Já não teria 18 anos mas ainda era um jovem... |
Jorge Amado
Nasceu em 1912, em Itabuna, no Sul do
Estado da Baía e, como dizia sua mãe, «com a estrela»: um homem afortunado. O
seu pai queria que ele fosse doutor e ser doutor, naqueles tempos, era
formar-se em Medicina, Engenharia ou Direito.
Jorge Amado, que desde os catorze anos
participava em movimentos culturais e políticos, optou por Direito, fazendo a
vontade ao pai mas nunca foi buscar o diploma nem exerceu a advocacia.
Em compensação, no ano da sua
licenciatura, em 1935, já era um escritor conhecido, autor de quatro livros, um
dos quais, o primeiro, «O País do Carnaval» que escolhi agora para transcrever
no Memórias Futuras.
Tem o aliciante de ser o primeiro e revelar
o escritor aos dezoito anos de idade e a sociedade brasileira no início da década
de 30.
Augusto Frederico Schmidt, poeta
brasileiro, que fundou em 1930
A Livraria Católica e posteriormente Livraria Schmidt
Editora, ponto de encontro dos intelectuais modernistas da época e responsável
por ter dado a conhecer ao mundo escritores de peso, tais como, Vinícius de
Morais, Gilberto Freyre, entre outros… e, claro, Jorge Amado, escreveu-lhe uma carta após ter recebido o manuscrito, queixando-se de o ter lido
rapidamente embora o pouco tempo passado com os seus personagens tivesse sido
suficiente para reconhecê-los todos, um por um.
E disse mais nessa carta de muito revelador:
- "Seu livro é um forte documento daqui lo que somos hoje, nós, mocidade brasileira,
mocidade sem solução, fechada em si mesma, perdida numa terra que nos dá a todo
o momento a impressão de que sobramos, de que somos demais.
Seu livro acordou em mim
velhas revoltas já sufocadas e recalcadas contra a vida e a terra em que
vivemos. Paulo Rigger, seu personagem, não é um cerebral, não é um filho do
ocidente saturado e exasperado de cultura, é apenas um pobre moço brasileiro,
como eu, como você, como todos nós.
… Eu, um pouco mais velho que
você, já me sinto muito distante de tudo, num desinteresse sempre crescente,
pelo que alimentou o meu gosto pela vida. Não temos frescura, nem nos podemos
repousar nos bons silêncios. Viemos para gritar que existimos, diante de uma
nação adormecida e indiferente. Cansamos porém logo e assistimos com melancolia
à vinda dos que ainda acreditam que é possível gritar, que é útil gritar.
… O país em que nascemos pesa
sobre nós.

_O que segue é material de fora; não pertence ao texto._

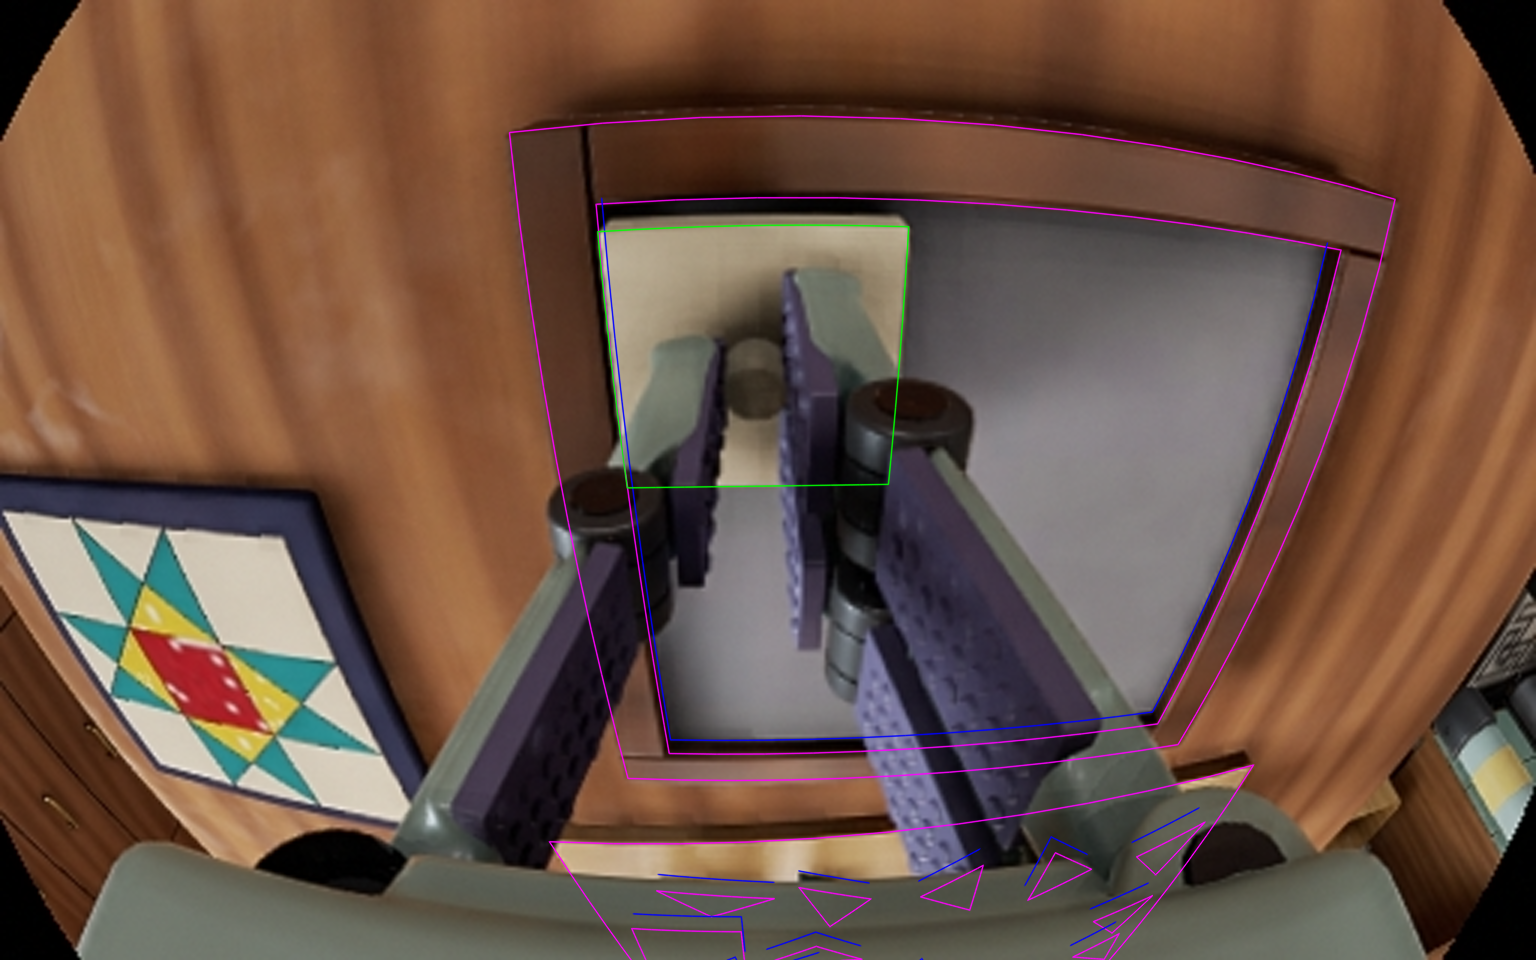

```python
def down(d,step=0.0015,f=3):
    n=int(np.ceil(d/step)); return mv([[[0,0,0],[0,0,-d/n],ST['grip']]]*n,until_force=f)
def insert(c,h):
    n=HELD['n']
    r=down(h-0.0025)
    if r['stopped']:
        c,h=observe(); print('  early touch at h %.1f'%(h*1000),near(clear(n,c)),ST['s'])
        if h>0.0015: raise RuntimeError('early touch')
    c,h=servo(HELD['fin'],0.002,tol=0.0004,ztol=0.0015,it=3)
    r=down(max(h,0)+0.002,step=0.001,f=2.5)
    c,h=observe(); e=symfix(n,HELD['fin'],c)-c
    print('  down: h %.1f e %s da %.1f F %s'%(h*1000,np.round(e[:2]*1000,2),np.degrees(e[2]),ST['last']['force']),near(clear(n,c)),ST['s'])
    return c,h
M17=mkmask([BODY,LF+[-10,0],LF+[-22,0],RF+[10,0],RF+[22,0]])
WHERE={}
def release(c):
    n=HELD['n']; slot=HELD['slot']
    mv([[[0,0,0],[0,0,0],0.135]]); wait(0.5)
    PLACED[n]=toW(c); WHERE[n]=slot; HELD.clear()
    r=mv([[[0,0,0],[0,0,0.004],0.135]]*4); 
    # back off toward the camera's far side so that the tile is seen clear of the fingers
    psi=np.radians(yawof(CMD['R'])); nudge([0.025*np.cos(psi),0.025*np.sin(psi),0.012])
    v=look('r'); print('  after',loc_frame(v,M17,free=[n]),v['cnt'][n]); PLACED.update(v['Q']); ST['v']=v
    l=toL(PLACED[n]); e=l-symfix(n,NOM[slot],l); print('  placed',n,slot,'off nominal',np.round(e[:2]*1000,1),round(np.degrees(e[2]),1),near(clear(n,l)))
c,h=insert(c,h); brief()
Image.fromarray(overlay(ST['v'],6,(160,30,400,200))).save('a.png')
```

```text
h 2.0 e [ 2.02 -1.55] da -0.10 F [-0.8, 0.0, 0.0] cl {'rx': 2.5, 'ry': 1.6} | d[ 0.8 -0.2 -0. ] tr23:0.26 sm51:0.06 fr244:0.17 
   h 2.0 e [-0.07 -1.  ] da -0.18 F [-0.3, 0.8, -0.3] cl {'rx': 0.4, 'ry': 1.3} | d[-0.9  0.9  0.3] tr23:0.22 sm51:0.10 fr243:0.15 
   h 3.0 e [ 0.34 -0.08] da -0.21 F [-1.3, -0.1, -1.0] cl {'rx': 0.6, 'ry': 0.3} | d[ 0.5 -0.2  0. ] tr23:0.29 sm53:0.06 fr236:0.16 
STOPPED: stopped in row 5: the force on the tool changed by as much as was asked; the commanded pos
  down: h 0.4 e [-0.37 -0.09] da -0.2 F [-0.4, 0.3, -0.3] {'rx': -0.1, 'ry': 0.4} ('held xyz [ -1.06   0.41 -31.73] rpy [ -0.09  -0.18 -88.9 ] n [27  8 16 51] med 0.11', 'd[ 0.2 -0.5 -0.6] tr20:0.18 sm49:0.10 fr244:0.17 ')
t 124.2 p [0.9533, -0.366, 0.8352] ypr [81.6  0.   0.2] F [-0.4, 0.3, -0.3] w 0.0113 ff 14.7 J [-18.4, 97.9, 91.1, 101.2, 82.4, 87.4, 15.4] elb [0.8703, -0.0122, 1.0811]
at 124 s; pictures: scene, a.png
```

Basta olhar para o Brasil de hoje, no seu aspecto político, por
exemplo, para termos uma ideia do drama que se está passando aos nossos olhos.
O caos de todos os lados. A mocidade não tem um sentido, não tem uma direcção,
não tem uma causa. A única aspiração da nossa mocidade é a velhice.
… Seu livro tem grande
importância porque como você mesmo diz os seus defeitos constituem o seu maior
motivo de orgulho. Não sei de outro romance nosso que trouxesse à tona como o
seu, na indecisão das suas linhas de composição, tal complexidade de problemas.
Seus personagens estão. E
procuram. Não procuram apenas o sentido da pátria, da terra, mas procuram o
sentido de si próprios. No geral, todos os romances brasileiros são cenários
por vezes belos e verdadeiros mas sempre cenários. E será exactamente
deficiência de cenário que verificamos n’ «O País do Carnaval». Qualidade e
defeito do seu livro. Qualidade que eu amo.
….
Um abraço do
Augusto Frederico Schmid
Amanhã transcreveremos uma
EXPLICAÇÃO prévia de Jorge Amado para o livro que acabara de escrever e que me
pareceu também muito interessante. Depois, como sempre temos feito, episódio após
episódio, para termos tempo de digerir a história e conhecermos bem os seus
personagens, ponto forte dos romances de Jorge Amado, dar-vos-emos a conhecer
«O País do Carnaval», primeiro romance de Jorge Amado escrito aos 18 anos de
idade… o que nos permite concluir que os génios da literatura, ou de qualquer
outra forma de arte, nascem, não se fazem, quando muito afinam e refinam ao
longo das suas vidas como a própria vida.